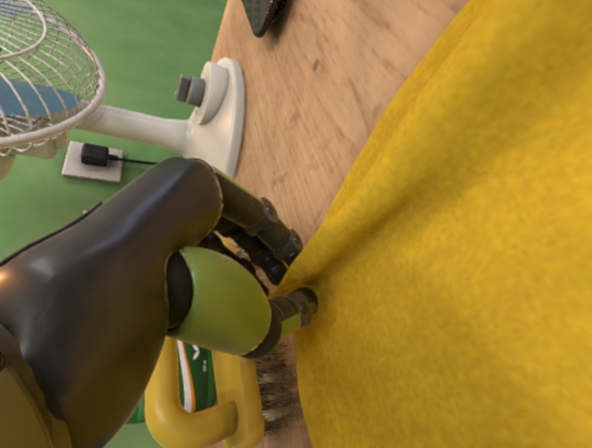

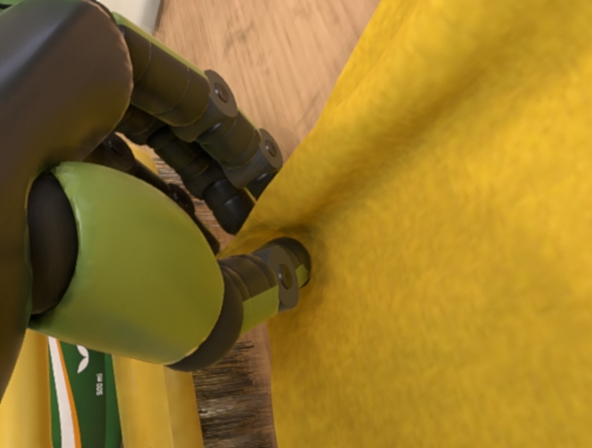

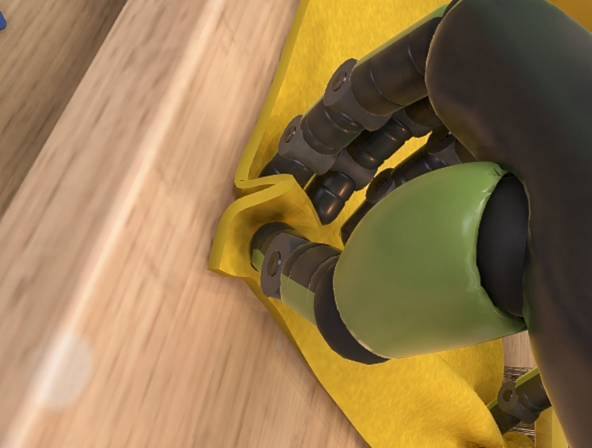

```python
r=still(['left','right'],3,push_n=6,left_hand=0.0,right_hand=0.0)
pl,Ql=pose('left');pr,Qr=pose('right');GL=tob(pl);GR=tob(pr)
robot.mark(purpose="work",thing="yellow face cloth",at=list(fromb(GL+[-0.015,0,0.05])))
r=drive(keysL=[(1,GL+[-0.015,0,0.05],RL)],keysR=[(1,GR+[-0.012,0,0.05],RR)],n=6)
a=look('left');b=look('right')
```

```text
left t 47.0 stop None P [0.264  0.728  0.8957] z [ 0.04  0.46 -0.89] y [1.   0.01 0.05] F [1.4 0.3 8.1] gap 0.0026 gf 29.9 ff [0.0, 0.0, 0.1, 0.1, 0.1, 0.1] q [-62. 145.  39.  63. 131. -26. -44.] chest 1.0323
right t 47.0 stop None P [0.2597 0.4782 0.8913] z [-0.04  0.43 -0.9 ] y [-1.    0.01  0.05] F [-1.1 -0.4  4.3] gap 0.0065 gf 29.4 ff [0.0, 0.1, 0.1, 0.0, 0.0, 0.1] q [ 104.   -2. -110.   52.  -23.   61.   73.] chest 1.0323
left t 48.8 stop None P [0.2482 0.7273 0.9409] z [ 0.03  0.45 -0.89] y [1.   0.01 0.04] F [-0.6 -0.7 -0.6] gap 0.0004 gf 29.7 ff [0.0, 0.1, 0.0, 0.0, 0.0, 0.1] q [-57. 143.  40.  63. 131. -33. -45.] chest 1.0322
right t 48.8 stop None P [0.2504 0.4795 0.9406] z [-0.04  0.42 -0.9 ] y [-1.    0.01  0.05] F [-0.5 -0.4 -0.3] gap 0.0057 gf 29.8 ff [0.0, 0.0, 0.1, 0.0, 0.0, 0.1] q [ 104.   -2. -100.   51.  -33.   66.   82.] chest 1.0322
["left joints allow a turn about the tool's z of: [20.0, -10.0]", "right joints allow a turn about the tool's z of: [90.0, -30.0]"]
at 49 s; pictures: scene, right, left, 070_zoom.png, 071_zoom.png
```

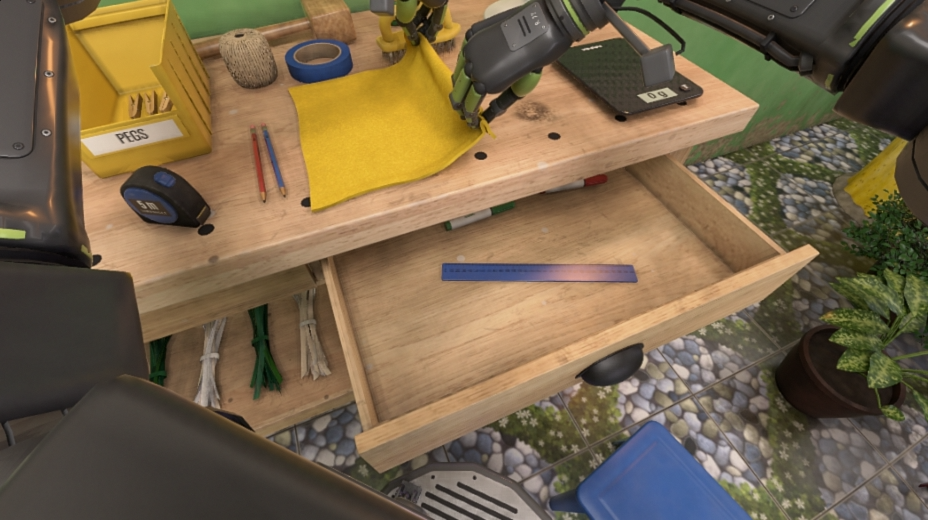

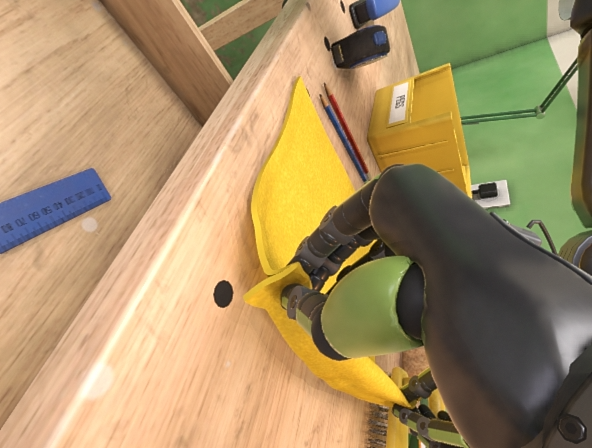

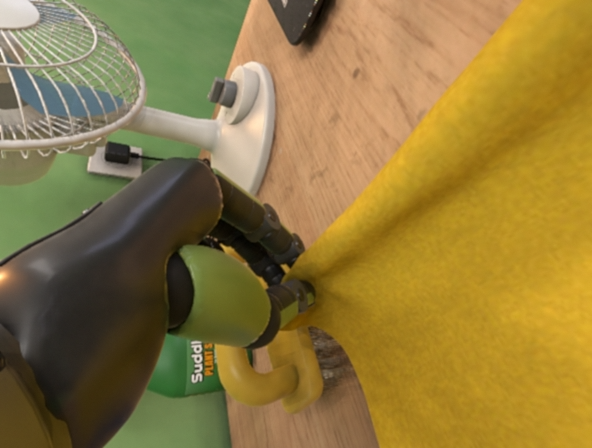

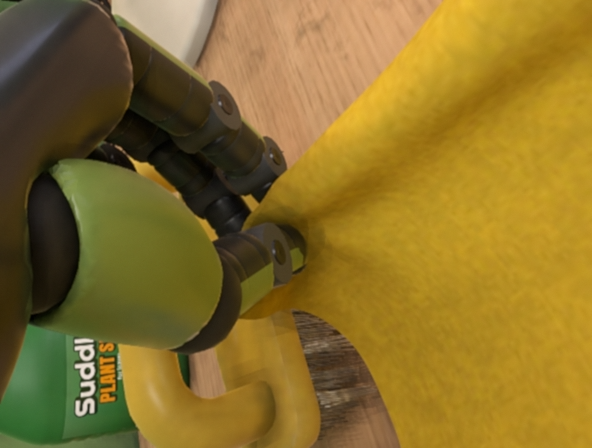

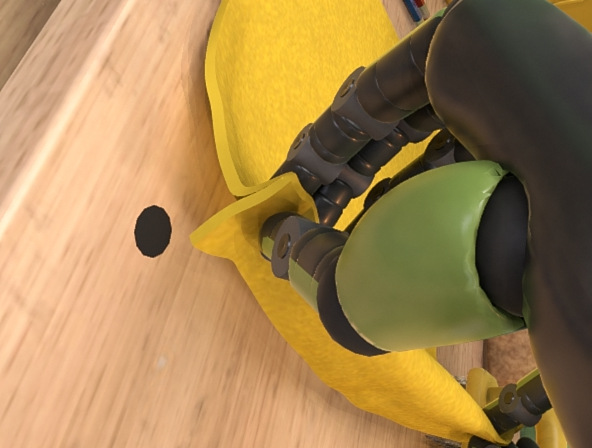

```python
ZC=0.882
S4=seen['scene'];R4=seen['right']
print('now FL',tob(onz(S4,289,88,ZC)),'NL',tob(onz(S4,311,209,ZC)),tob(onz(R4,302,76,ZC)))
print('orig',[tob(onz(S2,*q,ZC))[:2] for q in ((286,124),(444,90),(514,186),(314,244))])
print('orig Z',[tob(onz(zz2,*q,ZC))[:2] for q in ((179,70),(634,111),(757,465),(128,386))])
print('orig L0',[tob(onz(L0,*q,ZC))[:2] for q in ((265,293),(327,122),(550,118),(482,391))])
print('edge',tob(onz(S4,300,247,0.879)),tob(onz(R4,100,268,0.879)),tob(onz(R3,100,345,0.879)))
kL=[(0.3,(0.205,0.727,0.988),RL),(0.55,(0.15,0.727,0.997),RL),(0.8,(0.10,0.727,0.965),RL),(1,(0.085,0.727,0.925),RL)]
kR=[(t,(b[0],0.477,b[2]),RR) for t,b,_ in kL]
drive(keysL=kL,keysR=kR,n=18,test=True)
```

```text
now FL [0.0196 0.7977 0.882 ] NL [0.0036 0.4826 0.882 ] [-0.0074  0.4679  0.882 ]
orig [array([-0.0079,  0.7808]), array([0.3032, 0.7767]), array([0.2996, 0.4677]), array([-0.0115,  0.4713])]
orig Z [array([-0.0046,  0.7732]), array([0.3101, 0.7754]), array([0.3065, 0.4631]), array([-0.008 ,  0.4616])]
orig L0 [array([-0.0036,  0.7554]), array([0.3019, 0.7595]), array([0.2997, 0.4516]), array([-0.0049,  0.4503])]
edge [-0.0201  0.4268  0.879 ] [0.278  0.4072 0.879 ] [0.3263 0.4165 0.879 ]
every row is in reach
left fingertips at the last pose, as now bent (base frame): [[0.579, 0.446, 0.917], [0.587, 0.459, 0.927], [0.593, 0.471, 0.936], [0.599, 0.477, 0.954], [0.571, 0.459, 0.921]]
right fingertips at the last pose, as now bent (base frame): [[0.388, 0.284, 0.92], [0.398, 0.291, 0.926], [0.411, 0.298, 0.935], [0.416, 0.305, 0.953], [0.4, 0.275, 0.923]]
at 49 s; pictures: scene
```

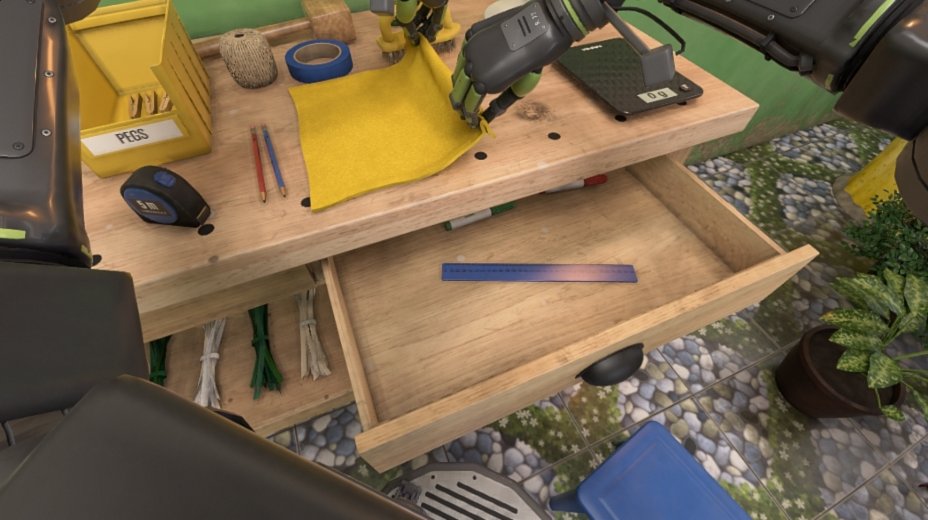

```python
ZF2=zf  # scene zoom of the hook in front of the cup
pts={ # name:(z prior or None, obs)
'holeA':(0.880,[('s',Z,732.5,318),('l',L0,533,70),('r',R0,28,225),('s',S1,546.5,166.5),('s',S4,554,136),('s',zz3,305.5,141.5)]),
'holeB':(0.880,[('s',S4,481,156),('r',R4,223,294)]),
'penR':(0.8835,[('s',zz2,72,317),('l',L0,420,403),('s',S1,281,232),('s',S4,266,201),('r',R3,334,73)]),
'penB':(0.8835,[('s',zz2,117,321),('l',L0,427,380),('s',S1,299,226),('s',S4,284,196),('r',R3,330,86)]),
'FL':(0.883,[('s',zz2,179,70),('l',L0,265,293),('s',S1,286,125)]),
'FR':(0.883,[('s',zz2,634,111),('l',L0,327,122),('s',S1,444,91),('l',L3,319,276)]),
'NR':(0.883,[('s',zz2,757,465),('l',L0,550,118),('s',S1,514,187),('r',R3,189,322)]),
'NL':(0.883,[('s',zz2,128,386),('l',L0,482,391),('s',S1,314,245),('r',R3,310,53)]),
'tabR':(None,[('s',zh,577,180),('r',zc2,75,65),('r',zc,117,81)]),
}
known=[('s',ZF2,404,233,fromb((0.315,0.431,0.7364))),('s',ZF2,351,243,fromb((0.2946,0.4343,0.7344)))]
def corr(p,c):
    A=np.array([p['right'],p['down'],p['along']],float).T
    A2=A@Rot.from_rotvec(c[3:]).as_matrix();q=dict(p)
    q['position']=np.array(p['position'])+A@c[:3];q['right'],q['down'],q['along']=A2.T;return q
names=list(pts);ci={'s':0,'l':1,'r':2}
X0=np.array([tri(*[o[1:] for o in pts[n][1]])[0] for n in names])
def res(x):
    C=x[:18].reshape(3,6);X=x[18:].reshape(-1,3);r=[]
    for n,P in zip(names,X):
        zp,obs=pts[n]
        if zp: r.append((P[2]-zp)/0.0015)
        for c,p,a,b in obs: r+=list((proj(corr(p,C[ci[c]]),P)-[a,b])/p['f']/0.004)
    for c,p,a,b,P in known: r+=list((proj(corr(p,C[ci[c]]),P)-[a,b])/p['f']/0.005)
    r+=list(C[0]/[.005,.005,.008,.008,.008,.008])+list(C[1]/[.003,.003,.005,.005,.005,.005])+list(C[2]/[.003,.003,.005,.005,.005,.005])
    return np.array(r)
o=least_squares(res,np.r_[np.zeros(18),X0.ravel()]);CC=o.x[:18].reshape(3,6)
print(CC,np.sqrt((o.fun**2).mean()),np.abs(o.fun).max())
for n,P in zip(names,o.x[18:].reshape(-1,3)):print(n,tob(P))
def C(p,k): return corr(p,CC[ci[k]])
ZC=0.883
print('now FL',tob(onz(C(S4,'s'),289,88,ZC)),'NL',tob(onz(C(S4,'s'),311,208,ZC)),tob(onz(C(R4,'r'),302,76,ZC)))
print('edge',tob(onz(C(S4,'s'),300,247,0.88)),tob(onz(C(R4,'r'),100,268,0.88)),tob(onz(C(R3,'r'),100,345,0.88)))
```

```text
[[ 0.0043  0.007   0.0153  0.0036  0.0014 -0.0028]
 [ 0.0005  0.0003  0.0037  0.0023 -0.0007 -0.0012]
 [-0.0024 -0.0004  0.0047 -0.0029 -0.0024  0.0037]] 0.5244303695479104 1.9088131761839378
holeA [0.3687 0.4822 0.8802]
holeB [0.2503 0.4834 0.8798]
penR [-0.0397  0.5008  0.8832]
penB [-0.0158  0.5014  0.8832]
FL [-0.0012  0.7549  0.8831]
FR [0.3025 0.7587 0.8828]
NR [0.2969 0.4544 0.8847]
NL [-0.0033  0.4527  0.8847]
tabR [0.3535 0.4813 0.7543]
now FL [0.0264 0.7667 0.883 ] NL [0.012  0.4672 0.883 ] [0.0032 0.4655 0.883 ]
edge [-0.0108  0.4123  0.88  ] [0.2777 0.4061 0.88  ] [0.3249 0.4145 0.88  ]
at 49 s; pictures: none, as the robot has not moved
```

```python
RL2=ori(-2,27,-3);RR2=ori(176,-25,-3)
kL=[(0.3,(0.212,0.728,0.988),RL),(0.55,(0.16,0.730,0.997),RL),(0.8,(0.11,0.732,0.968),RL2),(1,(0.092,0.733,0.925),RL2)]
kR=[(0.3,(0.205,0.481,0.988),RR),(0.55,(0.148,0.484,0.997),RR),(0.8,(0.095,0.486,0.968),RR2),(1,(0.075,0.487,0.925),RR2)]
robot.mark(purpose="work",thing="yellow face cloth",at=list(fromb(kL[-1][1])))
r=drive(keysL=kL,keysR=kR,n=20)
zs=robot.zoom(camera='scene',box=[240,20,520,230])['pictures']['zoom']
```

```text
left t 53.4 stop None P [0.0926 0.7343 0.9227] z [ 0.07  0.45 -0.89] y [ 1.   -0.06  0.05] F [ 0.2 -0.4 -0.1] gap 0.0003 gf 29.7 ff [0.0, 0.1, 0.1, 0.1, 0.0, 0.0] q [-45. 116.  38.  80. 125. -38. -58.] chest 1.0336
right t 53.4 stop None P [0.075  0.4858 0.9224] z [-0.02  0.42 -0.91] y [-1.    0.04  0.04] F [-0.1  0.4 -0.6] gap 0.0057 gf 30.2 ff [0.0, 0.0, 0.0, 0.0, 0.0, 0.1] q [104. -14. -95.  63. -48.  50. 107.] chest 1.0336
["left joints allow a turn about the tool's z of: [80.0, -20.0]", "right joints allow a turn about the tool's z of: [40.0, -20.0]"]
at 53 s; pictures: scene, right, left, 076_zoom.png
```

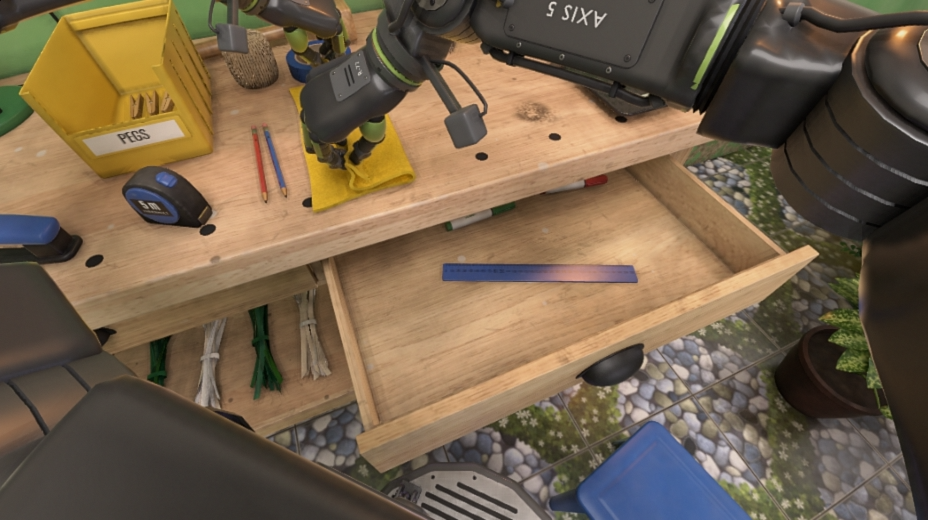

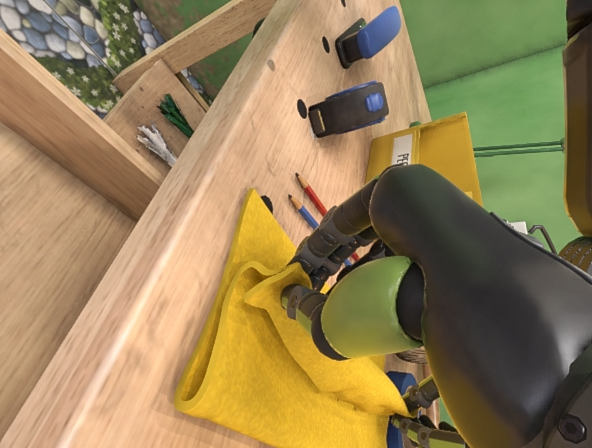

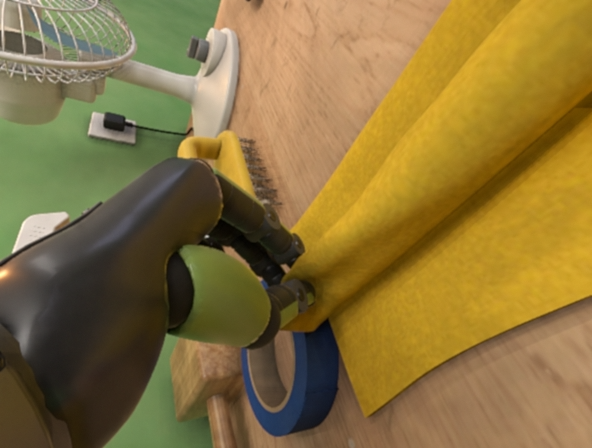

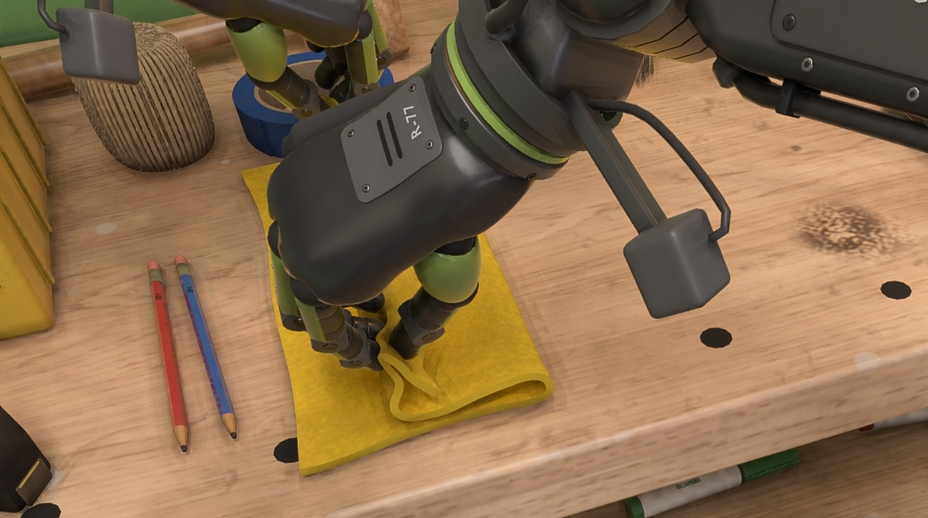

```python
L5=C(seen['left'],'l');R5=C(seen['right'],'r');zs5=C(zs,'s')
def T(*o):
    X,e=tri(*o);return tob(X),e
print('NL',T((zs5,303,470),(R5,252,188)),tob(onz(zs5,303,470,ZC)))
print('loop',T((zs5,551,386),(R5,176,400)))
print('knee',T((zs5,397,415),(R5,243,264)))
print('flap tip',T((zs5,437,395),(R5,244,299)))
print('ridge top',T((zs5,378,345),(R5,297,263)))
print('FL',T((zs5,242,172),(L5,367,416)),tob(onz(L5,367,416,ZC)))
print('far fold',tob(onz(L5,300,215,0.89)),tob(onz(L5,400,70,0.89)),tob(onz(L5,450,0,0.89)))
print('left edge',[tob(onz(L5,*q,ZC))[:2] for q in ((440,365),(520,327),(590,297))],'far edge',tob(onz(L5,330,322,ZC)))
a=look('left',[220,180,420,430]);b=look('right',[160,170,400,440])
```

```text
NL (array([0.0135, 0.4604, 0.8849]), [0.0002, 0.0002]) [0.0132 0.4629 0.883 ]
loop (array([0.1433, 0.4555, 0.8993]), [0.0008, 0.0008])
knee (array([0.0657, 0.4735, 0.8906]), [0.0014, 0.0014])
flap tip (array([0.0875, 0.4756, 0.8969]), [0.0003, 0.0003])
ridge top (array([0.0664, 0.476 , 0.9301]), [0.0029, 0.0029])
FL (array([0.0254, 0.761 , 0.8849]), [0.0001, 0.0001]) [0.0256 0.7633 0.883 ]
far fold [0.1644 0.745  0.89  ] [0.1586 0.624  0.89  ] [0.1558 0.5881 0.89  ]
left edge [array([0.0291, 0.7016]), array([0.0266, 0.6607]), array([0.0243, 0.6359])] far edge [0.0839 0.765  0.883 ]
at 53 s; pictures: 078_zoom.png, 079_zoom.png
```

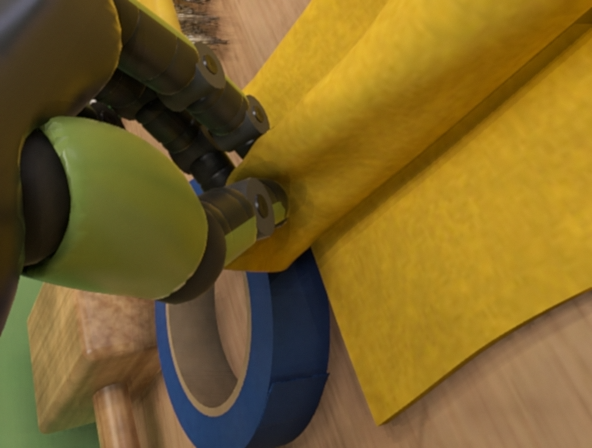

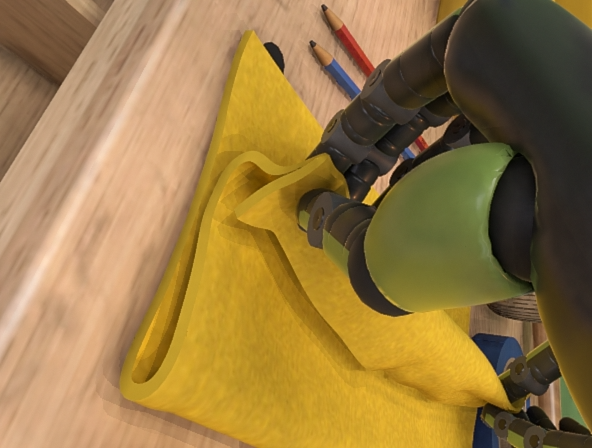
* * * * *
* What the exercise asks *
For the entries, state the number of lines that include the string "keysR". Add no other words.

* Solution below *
3